Many of the stories of the cine club are recounted by Ranen Ghosh, an acolyte of Bardhan, in a Norwegian journal about the sci-fi 'movement' in Bengal, that was published last year. He was an integral part of three Bengali sci-fi magazines, which came one after the other, Aschorjo, Bishmoy and Fantastic. Ghosh often wrote stories with multiple aliases, taking names of family members. He is one of the few active members of the cine club who is alive. He used to hold a "couple membership card" with his wife, and have attended most of the screenings, he tells me on the phone. Ghosh, 82, has began to forget details of those days, but he remembers the excitement he and his comrades felt on the day of the inauguration: "We are going to do in Bengal what nobody in the world has ever done… we, a bunch of mad, Bengali men."

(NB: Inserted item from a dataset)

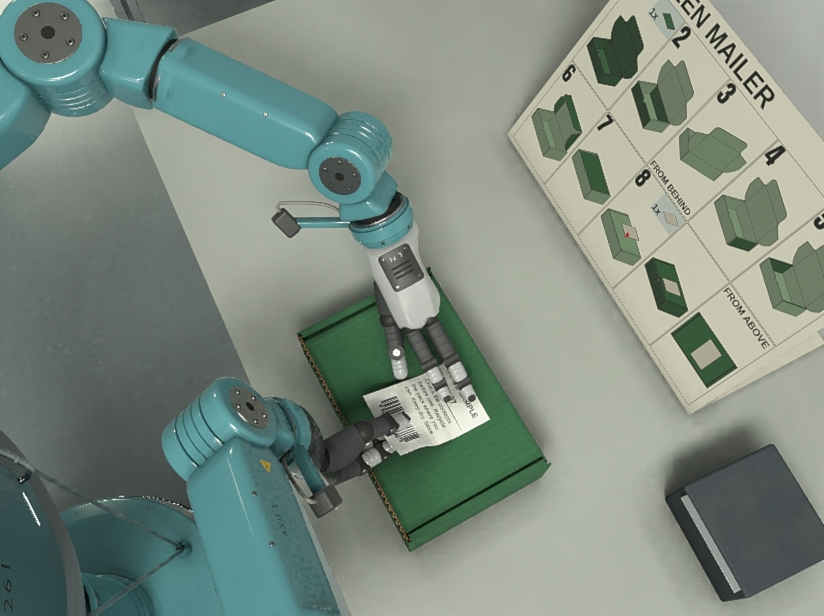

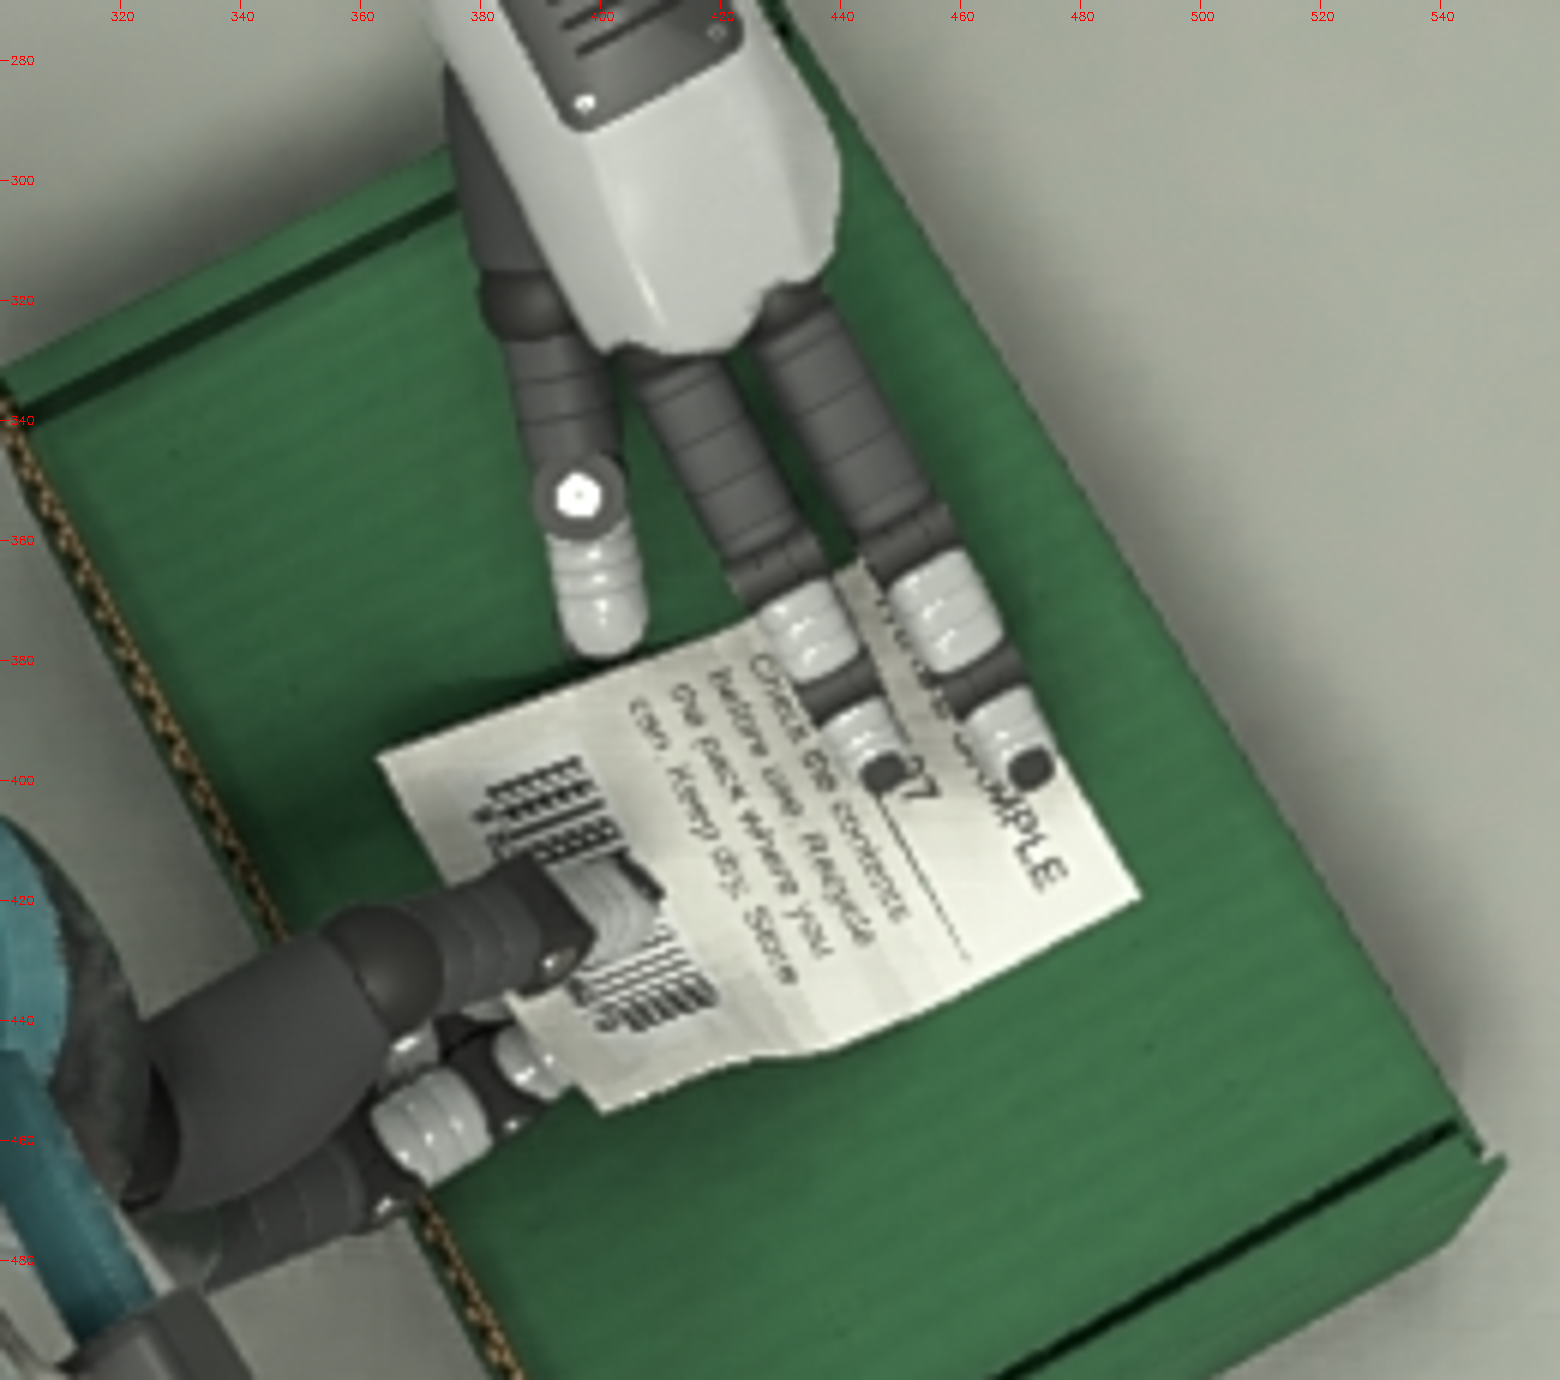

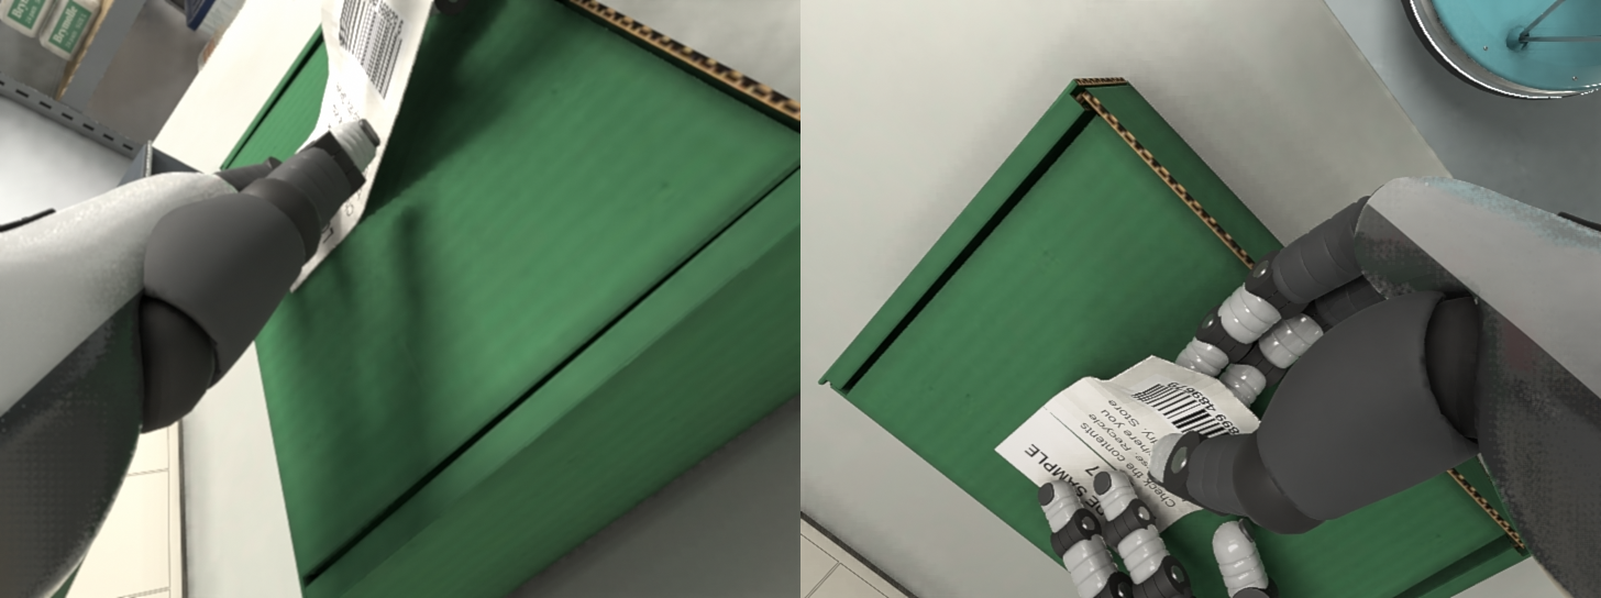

How did the seemingly successful SF Cine Club lose its steam so abruptly, and shut down in 1969, 3 years after it had started? Ray got busier; apart from struggling to get The Alien made in Hollywood, he was working on Goopy Gayn Bagha Bayn (1969), Aranyer Din Ratri (1970) and Pratidwandi (1970) at the time. And Bardhan had his own battles to fight—Aschorjo was in financial trouble, and his wife fell sick. "I think Ray also lost interest in it after a point. Otherwise, he would have managed to keep it running," says Ghosh.

The audience, he says, also started dwindling. Many members who weren't accustomed to watching English-language films, wouldn't be able to grasp the films, which would often depend on crucial scientific explanation in dialogue. The problems were identified, discussed in the meetings (which Ray didn't have the time to attend), but never addressed. The "closed-door policy", writes Ghosh, contributed to bringing the curtains down on the cine club.

Ray's son, Sandip, in the book Travails with the Alien, remembers how his father would get 16 mm sci-fi films for special screenings every year for his birthday; one such film was the British monster movie Gorgo. "It was a memorable attraction for me and my friends," writes Sandip, who has fond memories of attending the cine club screenings with his father."Baba gave a lot of time to the film club," he says on the phone; it became increasingly hard to procure the films from local offices of major studios, that resulted in it shutting down. At the end of this month, he starts filming Professor Shonku o Eldorado. To be shot in India and Brazil, it'll be the first time that one of Ray's sci-fi stories will be translated to the big screen.